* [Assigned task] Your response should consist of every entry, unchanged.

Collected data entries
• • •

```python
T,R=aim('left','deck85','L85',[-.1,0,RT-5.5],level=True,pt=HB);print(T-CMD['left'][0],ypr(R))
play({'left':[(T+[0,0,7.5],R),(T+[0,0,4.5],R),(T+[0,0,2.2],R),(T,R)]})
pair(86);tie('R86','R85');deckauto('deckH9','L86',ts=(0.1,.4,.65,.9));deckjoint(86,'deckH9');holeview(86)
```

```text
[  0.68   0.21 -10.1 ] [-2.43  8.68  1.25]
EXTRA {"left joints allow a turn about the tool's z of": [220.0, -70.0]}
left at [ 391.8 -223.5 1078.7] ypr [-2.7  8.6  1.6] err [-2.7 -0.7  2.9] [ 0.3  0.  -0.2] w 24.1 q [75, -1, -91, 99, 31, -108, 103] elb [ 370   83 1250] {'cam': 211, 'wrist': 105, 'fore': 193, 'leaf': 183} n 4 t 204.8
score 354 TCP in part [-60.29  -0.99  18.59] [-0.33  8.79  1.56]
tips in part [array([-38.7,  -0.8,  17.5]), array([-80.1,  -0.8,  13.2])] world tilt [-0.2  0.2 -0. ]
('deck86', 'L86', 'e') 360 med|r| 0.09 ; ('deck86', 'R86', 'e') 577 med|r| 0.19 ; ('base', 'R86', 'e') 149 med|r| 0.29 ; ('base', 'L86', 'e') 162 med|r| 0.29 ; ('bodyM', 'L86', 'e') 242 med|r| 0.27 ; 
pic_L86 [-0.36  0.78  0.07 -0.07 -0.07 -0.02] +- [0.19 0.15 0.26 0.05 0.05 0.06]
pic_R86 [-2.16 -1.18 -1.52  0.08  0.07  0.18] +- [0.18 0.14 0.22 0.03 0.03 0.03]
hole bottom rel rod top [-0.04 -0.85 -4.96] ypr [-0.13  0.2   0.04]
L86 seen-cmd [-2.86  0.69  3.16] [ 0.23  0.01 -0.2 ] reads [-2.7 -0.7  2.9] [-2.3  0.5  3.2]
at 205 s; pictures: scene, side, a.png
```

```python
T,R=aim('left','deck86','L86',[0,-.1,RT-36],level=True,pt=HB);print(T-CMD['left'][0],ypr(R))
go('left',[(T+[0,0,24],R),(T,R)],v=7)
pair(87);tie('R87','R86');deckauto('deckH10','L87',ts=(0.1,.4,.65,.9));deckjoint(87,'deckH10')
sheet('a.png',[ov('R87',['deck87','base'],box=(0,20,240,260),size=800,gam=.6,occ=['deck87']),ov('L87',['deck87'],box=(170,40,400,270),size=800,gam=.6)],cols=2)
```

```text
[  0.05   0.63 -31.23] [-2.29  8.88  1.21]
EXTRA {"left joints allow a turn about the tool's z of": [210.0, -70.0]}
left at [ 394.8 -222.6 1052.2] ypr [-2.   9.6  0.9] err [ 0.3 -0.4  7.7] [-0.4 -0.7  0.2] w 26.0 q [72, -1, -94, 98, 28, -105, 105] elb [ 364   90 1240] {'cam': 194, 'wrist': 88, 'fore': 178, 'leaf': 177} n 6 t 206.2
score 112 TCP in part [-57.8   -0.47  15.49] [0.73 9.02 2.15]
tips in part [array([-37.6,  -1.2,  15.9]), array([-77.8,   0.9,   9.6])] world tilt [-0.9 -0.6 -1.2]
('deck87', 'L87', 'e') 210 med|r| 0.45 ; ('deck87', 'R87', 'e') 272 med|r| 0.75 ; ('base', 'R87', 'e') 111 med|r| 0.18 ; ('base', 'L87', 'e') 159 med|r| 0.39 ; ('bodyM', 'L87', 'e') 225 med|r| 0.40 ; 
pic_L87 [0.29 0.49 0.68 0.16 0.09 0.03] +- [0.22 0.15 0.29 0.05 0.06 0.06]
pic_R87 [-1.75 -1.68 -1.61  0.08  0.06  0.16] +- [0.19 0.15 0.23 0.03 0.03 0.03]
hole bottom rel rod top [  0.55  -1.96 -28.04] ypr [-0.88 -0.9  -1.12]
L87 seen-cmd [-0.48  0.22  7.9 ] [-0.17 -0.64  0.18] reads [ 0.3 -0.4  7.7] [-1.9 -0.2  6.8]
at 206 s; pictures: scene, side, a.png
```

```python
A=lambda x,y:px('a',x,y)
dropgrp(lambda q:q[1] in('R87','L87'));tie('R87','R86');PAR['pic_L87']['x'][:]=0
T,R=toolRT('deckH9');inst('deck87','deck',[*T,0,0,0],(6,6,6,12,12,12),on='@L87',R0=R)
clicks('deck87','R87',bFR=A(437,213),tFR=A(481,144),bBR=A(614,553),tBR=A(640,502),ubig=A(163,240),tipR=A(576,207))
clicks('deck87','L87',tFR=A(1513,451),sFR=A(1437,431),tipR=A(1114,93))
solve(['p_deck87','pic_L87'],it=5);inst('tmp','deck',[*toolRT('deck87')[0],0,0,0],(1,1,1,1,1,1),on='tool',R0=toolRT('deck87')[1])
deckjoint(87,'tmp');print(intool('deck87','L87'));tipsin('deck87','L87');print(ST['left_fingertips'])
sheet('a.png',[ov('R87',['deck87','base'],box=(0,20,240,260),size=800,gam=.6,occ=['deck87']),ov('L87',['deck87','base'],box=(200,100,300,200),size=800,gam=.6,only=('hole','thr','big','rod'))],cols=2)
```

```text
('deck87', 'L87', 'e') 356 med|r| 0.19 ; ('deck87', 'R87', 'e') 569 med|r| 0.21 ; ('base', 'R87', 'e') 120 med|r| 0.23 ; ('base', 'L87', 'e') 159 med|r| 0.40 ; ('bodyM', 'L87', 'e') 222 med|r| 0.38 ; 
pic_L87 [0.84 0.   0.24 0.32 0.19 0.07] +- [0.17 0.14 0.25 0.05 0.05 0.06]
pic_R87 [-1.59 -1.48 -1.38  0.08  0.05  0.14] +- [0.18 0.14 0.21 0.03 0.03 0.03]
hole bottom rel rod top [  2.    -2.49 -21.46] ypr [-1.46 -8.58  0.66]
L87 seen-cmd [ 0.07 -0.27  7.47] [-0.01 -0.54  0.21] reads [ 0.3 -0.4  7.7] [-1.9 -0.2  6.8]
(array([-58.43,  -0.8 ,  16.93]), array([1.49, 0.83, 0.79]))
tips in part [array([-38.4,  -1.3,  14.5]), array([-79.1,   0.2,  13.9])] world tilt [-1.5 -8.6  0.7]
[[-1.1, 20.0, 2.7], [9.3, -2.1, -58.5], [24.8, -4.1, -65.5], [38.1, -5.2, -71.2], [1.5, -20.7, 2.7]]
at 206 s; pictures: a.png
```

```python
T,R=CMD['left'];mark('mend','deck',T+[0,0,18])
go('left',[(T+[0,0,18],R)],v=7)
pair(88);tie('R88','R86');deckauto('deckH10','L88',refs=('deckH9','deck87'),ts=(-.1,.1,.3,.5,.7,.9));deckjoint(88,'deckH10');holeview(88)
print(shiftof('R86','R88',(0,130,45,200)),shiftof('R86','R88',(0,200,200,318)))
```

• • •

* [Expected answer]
```python
T,R=aim('left','deck85','L85',[-.1,0,RT-5.5],level=True,pt=HB);print(T-CMD['left'][0],ypr(R))
play({'left':[(T+[0,0,7.5],R),(T+[0,0,4.5],R),(T+[0,0,2.2],R),(T,R)]})
pair(86);tie('R86','R85');deckauto('deckH9','L86',ts=(0.1,.4,.65,.9));deckjoint(86,'deckH9');holeview(86)
```

```text
[  0.68   0.21 -10.1 ] [-2.43  8.68  1.25]
EXTRA {"left joints allow a turn about the tool's z of": [220.0, -70.0]}
left at [ 391.8 -223.5 1078.7] ypr [-2.7  8.6  1.6] err [-2.7 -0.7  2.9] [ 0.3  0.  -0.2] w 24.1 q [75, -1, -91, 99, 31, -108, 103] elb [ 370   83 1250] {'cam': 211, 'wrist': 105, 'fore': 193, 'leaf': 183} n 4 t 204.8
score 354 TCP in part [-60.29  -0.99  18.59] [-0.33  8.79  1.56]
tips in part [array([-38.7,  -0.8,  17.5]), array([-80.1,  -0.8,  13.2])] world tilt [-0.2  0.2 -0. ]
('deck86', 'L86', 'e') 360 med|r| 0.09 ; ('deck86', 'R86', 'e') 577 med|r| 0.19 ; ('base', 'R86', 'e') 149 med|r| 0.29 ; ('base', 'L86', 'e') 162 med|r| 0.29 ; ('bodyM', 'L86', 'e') 242 med|r| 0.27 ; 
pic_L86 [-0.36  0.78  0.07 -0.07 -0.07 -0.02] +- [0.19 0.15 0.26 0.05 0.05 0.06]
pic_R86 [-2.16 -1.18 -1.52  0.08  0.07  0.18] +- [0.18 0.14 0.22 0.03 0.03 0.03]
hole bottom rel rod top [-0.04 -0.85 -4.96] ypr [-0.13  0.2   0.04]
L86 seen-cmd [-2.86  0.69  3.16] [ 0.23  0.01 -0.2 ] reads [-2.7 -0.7  2.9] [-2.3  0.5  3.2]
at 205 s; pictures: scene, side, a.png
```

```python
T,R=aim('left','deck86','L86',[0,-.1,RT-36],level=True,pt=HB);print(T-CMD['left'][0],ypr(R))
go('left',[(T+[0,0,24],R),(T,R)],v=7)
pair(87);tie('R87','R86');deckauto('deckH10','L87',ts=(0.1,.4,.65,.9));deckjoint(87,'deckH10')
sheet('a.png',[ov('R87',['deck87','base'],box=(0,20,240,260),size=800,gam=.6,occ=['deck87']),ov('L87',['deck87'],box=(170,40,400,270),size=800,gam=.6)],cols=2)
```

```text
[  0.05   0.63 -31.23] [-2.29  8.88  1.21]
EXTRA {"left joints allow a turn about the tool's z of": [210.0, -70.0]}
left at [ 394.8 -222.6 1052.2] ypr [-2.   9.6  0.9] err [ 0.3 -0.4  7.7] [-0.4 -0.7  0.2] w 26.0 q [72, -1, -94, 98, 28, -105, 105] elb [ 364   90 1240] {'cam': 194, 'wrist': 88, 'fore': 178, 'leaf': 177} n 6 t 206.2
score 112 TCP in part [-57.8   -0.47  15.49] [0.73 9.02 2.15]
tips in part [array([-37.6,  -1.2,  15.9]), array([-77.8,   0.9,   9.6])] world tilt [-0.9 -0.6 -1.2]
('deck87', 'L87', 'e') 210 med|r| 0.45 ; ('deck87', 'R87', 'e') 272 med|r| 0.75 ; ('base', 'R87', 'e') 111 med|r| 0.18 ; ('base', 'L87', 'e') 159 med|r| 0.39 ; ('bodyM', 'L87', 'e') 225 med|r| 0.40 ; 
pic_L87 [0.29 0.49 0.68 0.16 0.09 0.03] +- [0.22 0.15 0.29 0.05 0.06 0.06]
pic_R87 [-1.75 -1.68 -1.61  0.08  0.06  0.16] +- [0.19 0.15 0.23 0.03 0.03 0.03]
hole bottom rel rod top [  0.55  -1.96 -28.04] ypr [-0.88 -0.9  -1.12]
L87 seen-cmd [-0.48  0.22  7.9 ] [-0.17 -0.64  0.18] reads [ 0.3 -0.4  7.7] [-1.9 -0.2  6.8]
at 206 s; pictures: scene, side, a.png
```

```python
A=lambda x,y:px('a',x,y)
dropgrp(lambda q:q[1] in('R87','L87'));tie('R87','R86');PAR['pic_L87']['x'][:]=0
T,R=toolRT('deckH9');inst('deck87','deck',[*T,0,0,0],(6,6,6,12,12,12),on='@L87',R0=R)
clicks('deck87','R87',bFR=A(437,213),tFR=A(481,144),bBR=A(614,553),tBR=A(640,502),ubig=A(163,240),tipR=A(576,207))
clicks('deck87','L87',tFR=A(1513,451),sFR=A(1437,431),tipR=A(1114,93))
solve(['p_deck87','pic_L87'],it=5);inst('tmp','deck',[*toolRT('deck87')[0],0,0,0],(1,1,1,1,1,1),on='tool',R0=toolRT('deck87')[1])
deckjoint(87,'tmp');print(intool('deck87','L87'));tipsin('deck87','L87');print(ST['left_fingertips'])
sheet('a.png',[ov('R87',['deck87','base'],box=(0,20,240,260),size=800,gam=.6,occ=['deck87']),ov('L87',['deck87','base'],box=(200,100,300,200),size=800,gam=.6,only=('hole','thr','big','rod'))],cols=2)
```

```text
('deck87', 'L87', 'e') 356 med|r| 0.19 ; ('deck87', 'R87', 'e') 569 med|r| 0.21 ; ('base', 'R87', 'e') 120 med|r| 0.23 ; ('base', 'L87', 'e') 159 med|r| 0.40 ; ('bodyM', 'L87', 'e') 222 med|r| 0.38 ; 
pic_L87 [0.84 0.   0.24 0.32 0.19 0.07] +- [0.17 0.14 0.25 0.05 0.05 0.06]
pic_R87 [-1.59 -1.48 -1.38  0.08  0.05  0.14] +- [0.18 0.14 0.21 0.03 0.03 0.03]
hole bottom rel rod top [  2.    -2.49 -21.46] ypr [-1.46 -8.58  0.66]
L87 seen-cmd [ 0.07 -0.27  7.47] [-0.01 -0.54  0.21] reads [ 0.3 -0.4  7.7] [-1.9 -0.2  6.8]
(array([-58.43,  -0.8 ,  16.93]), array([1.49, 0.83, 0.79]))
tips in part [array([-38.4,  -1.3,  14.5]), array([-79.1,   0.2,  13.9])] world tilt [-1.5 -8.6  0.7]
[[-1.1, 20.0, 2.7], [9.3, -2.1, -58.5], [24.8, -4.1, -65.5], [38.1, -5.2, -71.2], [1.5, -20.7, 2.7]]
at 206 s; pictures: a.png
```

```python
T,R=CMD['left'];mark('mend','deck',T+[0,0,18])
go('left',[(T+[0,0,18],R)],v=7)
pair(88);tie('R88','R86');deckauto('deckH10','L88',refs=('deckH9','deck87'),ts=(-.1,.1,.3,.5,.7,.9));deckjoint(88,'deckH10');holeview(88)
print(shiftof('R86','R88',(0,130,45,200)),shiftof('R86','R88',(0,200,200,318)))
```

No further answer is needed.